Un procès hors norme secoue actuellement le palais de justice de Paris. Vingt-deux personnes comparaissent devant la cour d’assises spéciale pour des faits d’une gravité rare. Parmi elles, des militaires liés à la DGSE, un policier et plusieurs chefs d’entreprise fortunés. Tous sont accusés d’avoir participé à un vaste réseau criminel né au sein d’une loge maçonnique de Puteaux, une véritable conspiration maçonnique.
Cette loge, baptisée Loge Athanor, aurait organisé pendant près d’une décennie : agressions, intimidations, assassinats commandités… L’affaire a éclaté en juillet 2020, lorsque deux hommes armés sont interpellés près du domicile d’une coach en entreprise à Créteil qu’ils voulaient assassiner après l’avoir violemment agressée 9 mois auparavant.
Un engrenage qui va de l’intimidation au meurtre
Les investigations de la police révèlent alors un système bien plus vaste que prévu. Selon l’accusation, l’organisation aurait amassé environ 210 000 euros en monnayant ses services criminels. Les cibles varient : une responsable achats agressée par un faux livreur, une voiture incendiée, un élu tabassé… Mais le point culminant reste l’assassinat du pilote automobile Laurent Pasquali, tué en 2018 pour une sombre histoire de recouvrement de dettes, enterrée dans les bois. Plus troublant encore, l’un des exécutants présumés a évoqué, en garde à vue, jusqu’à vingt contrats criminels possibles. Il aurait même mentionné la mort suspecte d’un ambassadeur chinois en poste en israël, sans que ce lien soit confirmé à ce stade.
La DGSE face à ses « brebis galeuses » de la loge Athanor
Reste la question qui fâche, celle de la responsabilité institutionnelle. Les deux militaires interpellés à Créteil gardaient un site du service Action, sans en être officiellement membres. Interrogé à visage découvert, l’ancien directeur du renseignement extérieur Bernard Emié a nié toute défaillance de son ancienne maison (qui peut croire de telles fadaises). Il affirme avoir découvert l’affaire en même temps que la presse, comme n’importe quel citoyen. Ce qui fait de lui, ipso facto, un très mauvais dirigeant de service d’espionnage !
Or, les avocats de la défense contestent fermement cette version des faits. Ils dénoncent une institution qui se protège et qui aurait multiplié les mensonges durant l’instruction.
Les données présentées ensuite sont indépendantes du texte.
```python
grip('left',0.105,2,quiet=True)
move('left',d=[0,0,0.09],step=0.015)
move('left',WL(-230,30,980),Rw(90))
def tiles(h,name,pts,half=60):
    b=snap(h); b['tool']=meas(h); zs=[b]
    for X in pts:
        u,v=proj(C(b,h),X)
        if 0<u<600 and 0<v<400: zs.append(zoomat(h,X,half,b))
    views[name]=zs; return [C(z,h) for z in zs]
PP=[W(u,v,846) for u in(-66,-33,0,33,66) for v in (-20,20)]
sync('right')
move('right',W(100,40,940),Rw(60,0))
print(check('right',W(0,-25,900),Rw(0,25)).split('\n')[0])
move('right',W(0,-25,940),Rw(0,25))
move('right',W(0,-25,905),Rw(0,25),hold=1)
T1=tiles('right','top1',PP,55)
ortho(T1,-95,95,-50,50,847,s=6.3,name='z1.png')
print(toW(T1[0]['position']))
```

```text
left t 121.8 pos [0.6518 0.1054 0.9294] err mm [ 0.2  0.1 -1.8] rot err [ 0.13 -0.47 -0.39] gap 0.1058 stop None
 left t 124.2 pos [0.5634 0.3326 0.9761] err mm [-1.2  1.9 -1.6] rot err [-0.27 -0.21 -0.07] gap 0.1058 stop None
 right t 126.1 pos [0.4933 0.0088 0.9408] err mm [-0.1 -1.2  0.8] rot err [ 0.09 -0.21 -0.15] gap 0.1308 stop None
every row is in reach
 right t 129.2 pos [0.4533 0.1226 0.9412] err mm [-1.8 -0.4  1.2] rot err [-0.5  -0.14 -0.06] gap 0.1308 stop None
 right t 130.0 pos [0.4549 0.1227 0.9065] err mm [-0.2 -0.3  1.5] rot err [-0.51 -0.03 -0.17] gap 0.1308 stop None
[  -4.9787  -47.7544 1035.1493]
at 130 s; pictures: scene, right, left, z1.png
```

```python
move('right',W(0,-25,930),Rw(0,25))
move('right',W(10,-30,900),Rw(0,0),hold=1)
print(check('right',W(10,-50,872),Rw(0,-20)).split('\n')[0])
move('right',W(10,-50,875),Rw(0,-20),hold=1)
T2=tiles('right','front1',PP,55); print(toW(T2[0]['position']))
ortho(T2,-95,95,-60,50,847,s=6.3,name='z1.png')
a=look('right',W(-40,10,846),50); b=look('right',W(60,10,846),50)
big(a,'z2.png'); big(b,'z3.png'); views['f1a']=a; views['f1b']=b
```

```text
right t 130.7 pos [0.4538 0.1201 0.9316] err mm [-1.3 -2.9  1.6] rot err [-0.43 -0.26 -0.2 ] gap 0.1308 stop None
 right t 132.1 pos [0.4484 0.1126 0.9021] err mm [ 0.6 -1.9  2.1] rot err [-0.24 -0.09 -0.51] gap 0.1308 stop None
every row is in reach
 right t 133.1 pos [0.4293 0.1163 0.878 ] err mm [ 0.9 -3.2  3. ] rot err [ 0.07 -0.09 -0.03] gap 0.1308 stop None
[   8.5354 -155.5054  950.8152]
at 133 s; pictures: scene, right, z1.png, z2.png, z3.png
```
Pour eux, parler de simple « dérive individuelle » reviendrait à masquer un défaut structurel de contrôle et d’encadrement.
Une loge, mais pas la première dans la tourmente
Cette affaire ravive un vieux débat sur les liens troubles entre certaines loges et la sphère publique. L’histoire en garde d’ailleurs plusieurs souvenirs cuisants. Dès 1901, l’affaire des fiches avait révélé comment des francs-maçons espionnaient les convictions religieuses de milliers d’officiers. Plus récemment, l’affaire de la Grande Loge Nationale Française à Nice avait mis au jour l’usage de fichiers policiers confidentiels à des fins d’obédience.
Les années 1990 n’ont pas été épargnées non plus, avec les scandales des HLM de Paris et des Hauts-de-Seine. Le nom de certaines loges est également ressorti dans l’affaire du Carlton de Lille, autour de réseaux d’influence mêlant politique et milieux d’affaires. À chaque fois, le même schéma revient : un cercle fermé, un principe de discrétion absolue, et des membres qui en profitent pour contourner les règles communes.
Un verdict très attendu d’ici mi-juillet
Le procès Athanor doit se poursuivre jusqu’à la mi-juillet, avec un verdict lourd de conséquences. Les réquisitions donnent déjà le ton : jusqu’à vingt-deux ans de réclusion criminelle pour l’exécutant présumé Sébastien Leroy. D’autres accusés, comme les militaires Carl Esnault et Pierre Bourdin, risquent également de lourdes peines. Au-delà des peines individuelles, c’est bien la crédibilité d’un service de renseignement qui se joue devant les jurés.
Comment une institution dont le métier est justement de tout savoir a-t-elle pu ignorer les agissements de ses hommes pendant si longtemps ? La réponse de la justice, attendue dans quelques semaines, pourrait bien redessiner durablement les règles de contrôle interne des services secrets français même s’il est largement trop tard…
Rappel salutaire
C’est cette maçonnerie décadente et dégénérée qui a imposé dérnièrement l’euthanasie à la France entière.